Bisma Ahmed reports from Harare, where cricket continues as normal despite significant political unrest in the country as Zimbabwe prepare to host New Zealand - with the tour set to go ahead as scheduled.

The first unofficial Test match played between Zimbabwe A and South Africa A resulted in a draw at the Harare Sports Club, thanks to unwavering batting by the hosts.

Zimbabwe Cricket (ZC) are currently hosting the Proteas for two four-day games, with the second Test match scheduled to be played between the two national A sides in Bulawayo from 15th to 18th July.

Zimbabwe A will then take on the New Zealanders in Harare for a warm-up match from 22nd to 24th July before the Kiwis kick-start their tour of Africa, which includes two tests against Zimbabwe in Bulawayo and two against the Proteas in Durban and Centurion.

The Black Caps arrived in Pretoria, South Africa yesterday for a week-long training camp ahead of the Test series. For them, it was business as usual, as this tour instigates nine months of non-stop international cricket.

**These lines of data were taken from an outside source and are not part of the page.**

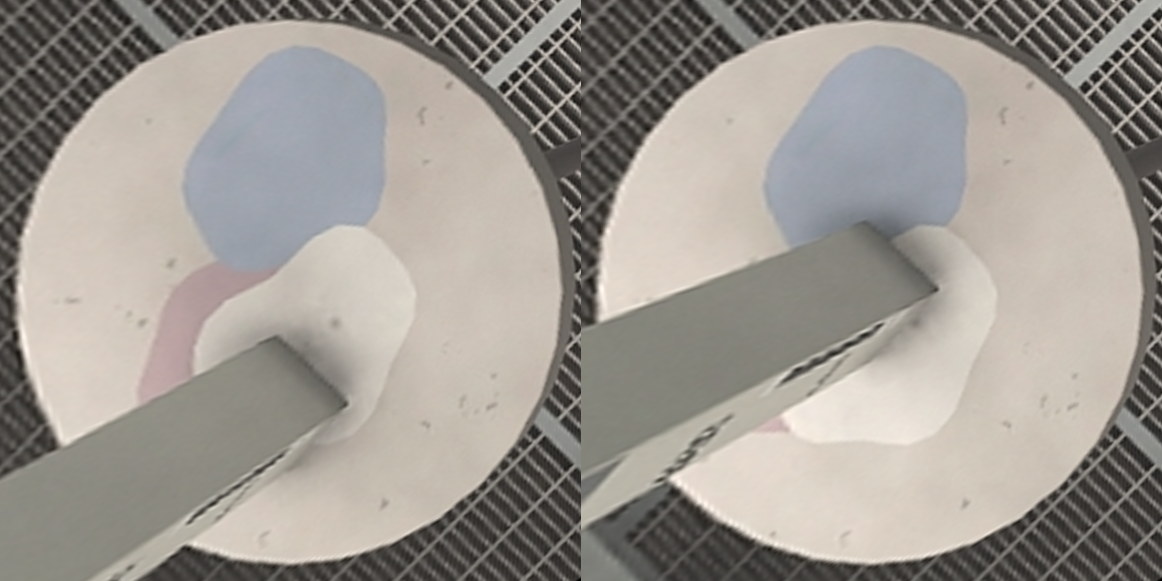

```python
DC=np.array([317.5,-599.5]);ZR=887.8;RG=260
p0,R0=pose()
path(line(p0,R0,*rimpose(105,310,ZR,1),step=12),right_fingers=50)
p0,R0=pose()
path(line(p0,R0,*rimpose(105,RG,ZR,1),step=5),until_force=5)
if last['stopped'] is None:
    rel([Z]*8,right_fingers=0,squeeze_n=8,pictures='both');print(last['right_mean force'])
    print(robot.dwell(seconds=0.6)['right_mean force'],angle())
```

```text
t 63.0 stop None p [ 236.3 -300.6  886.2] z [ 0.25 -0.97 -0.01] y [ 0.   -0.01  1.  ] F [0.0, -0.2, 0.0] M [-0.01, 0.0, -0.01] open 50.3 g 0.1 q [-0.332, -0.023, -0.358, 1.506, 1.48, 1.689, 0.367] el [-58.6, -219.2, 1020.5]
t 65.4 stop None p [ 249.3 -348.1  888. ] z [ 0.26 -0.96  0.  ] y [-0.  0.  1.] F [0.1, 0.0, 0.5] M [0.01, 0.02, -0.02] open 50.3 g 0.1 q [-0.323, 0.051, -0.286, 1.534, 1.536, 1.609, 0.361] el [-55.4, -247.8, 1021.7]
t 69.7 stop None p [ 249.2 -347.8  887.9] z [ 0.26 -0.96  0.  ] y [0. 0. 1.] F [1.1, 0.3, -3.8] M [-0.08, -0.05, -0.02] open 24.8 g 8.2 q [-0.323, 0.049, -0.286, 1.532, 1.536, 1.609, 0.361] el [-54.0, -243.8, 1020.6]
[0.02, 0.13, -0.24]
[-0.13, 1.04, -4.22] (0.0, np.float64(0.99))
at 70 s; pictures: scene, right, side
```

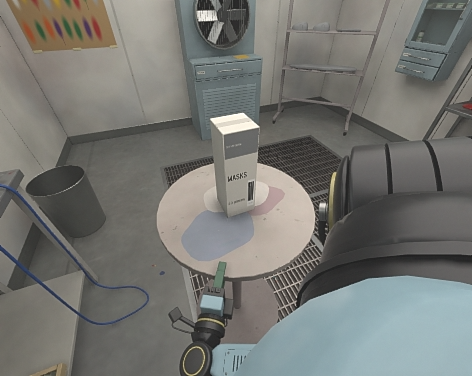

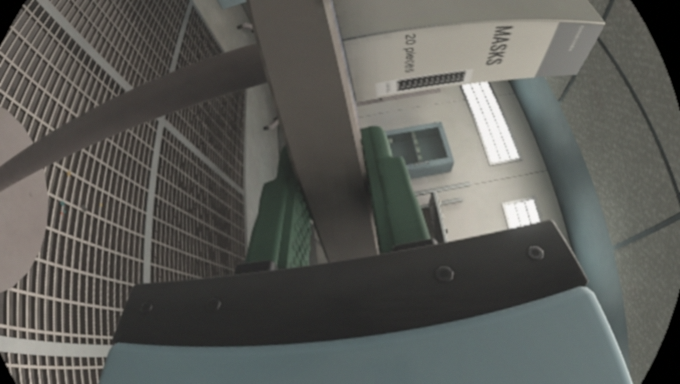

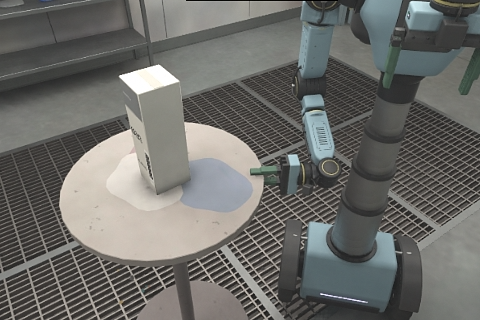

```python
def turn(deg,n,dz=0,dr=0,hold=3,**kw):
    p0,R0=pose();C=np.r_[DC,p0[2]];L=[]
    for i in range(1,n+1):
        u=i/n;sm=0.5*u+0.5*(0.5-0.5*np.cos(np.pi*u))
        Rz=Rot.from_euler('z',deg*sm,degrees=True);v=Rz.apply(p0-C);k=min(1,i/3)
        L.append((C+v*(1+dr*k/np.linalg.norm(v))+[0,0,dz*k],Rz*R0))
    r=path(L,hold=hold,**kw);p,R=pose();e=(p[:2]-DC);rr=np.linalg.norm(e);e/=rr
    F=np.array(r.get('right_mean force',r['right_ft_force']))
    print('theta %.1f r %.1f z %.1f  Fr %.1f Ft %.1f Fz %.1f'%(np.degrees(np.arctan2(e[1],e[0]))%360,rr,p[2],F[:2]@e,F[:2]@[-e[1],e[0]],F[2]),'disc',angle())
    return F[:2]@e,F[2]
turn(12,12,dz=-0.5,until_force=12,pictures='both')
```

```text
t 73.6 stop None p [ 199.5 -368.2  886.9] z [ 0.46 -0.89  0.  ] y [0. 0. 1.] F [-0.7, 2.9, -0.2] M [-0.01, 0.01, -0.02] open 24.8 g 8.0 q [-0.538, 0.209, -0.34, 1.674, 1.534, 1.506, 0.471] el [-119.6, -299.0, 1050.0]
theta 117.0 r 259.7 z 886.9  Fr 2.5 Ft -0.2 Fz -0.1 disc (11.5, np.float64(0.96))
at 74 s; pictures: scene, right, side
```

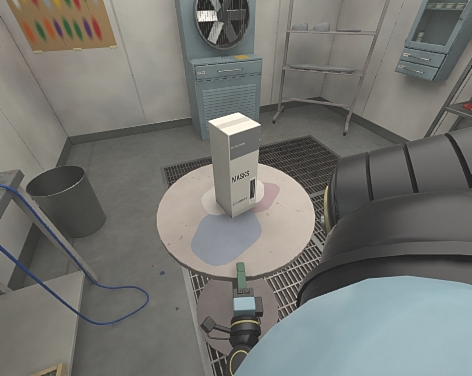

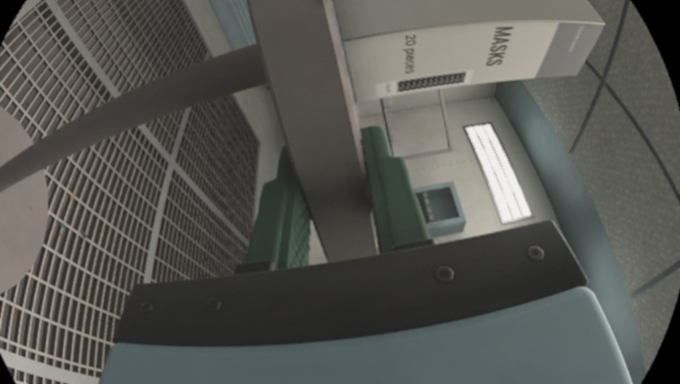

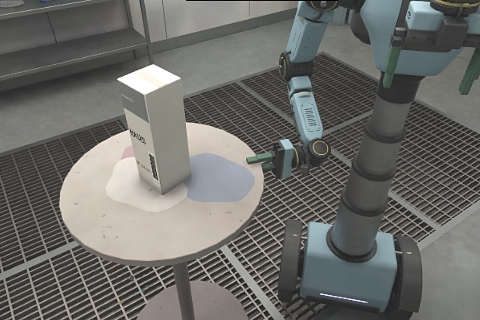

However, in neighboring and soon to play host Zimbabwe, things aren’t as normal as one would expect, as political unrest prevails, with protests and shut down calls being the order of the day.

As a result, there were rumors that New Zealand may cancel their tour of Zimbabwe, but head coach Mike Hesson unequivocally said that he was sure the matches would go as planned.

"There is nothing that suggests that it won’t at this stage," he said.

At the Harare Sports Club, there is a sense that things are normal and there are no security concerns, and this is where Darlington Majonga, ZC's media manager, updated reporters with the status of the Test series.

"New Zealand is certainly coming to Zimbabwe to play the two tests this month" he claimed, dismissing rumours that they may cancel the tour in the light of the current disorder.

When questioned, South African players all confirmed that they did not feel in danger and were at ease in the country.

Left-arm orthodox spinner Keshav Mahraj said: "To be honest we haven’t experienced anything that may make us feel uncomfortable and we’ve had police escorts so not once did we, as a team, feel threatened."

While in Pretoria, The New Zealanders will be keeping a close eye on developments in Zimbabwe, and will be relying on feedback from Cricket South Africa, and will also be liaising with the British High Commission in Harare.

All being well, the Black Caps are scheduled to arrive in Harare on 20th July and will be attending a welcome dinner be hosted by Zimbabwe Cricket, before playing a three day warm-up game in the capital.

Meanwhile, preparations at Bulawayo’s Queens Sports Club are in full swing, as the century-old stadium, which also boasts some breathtaking views, gears up to host its first Test in five years.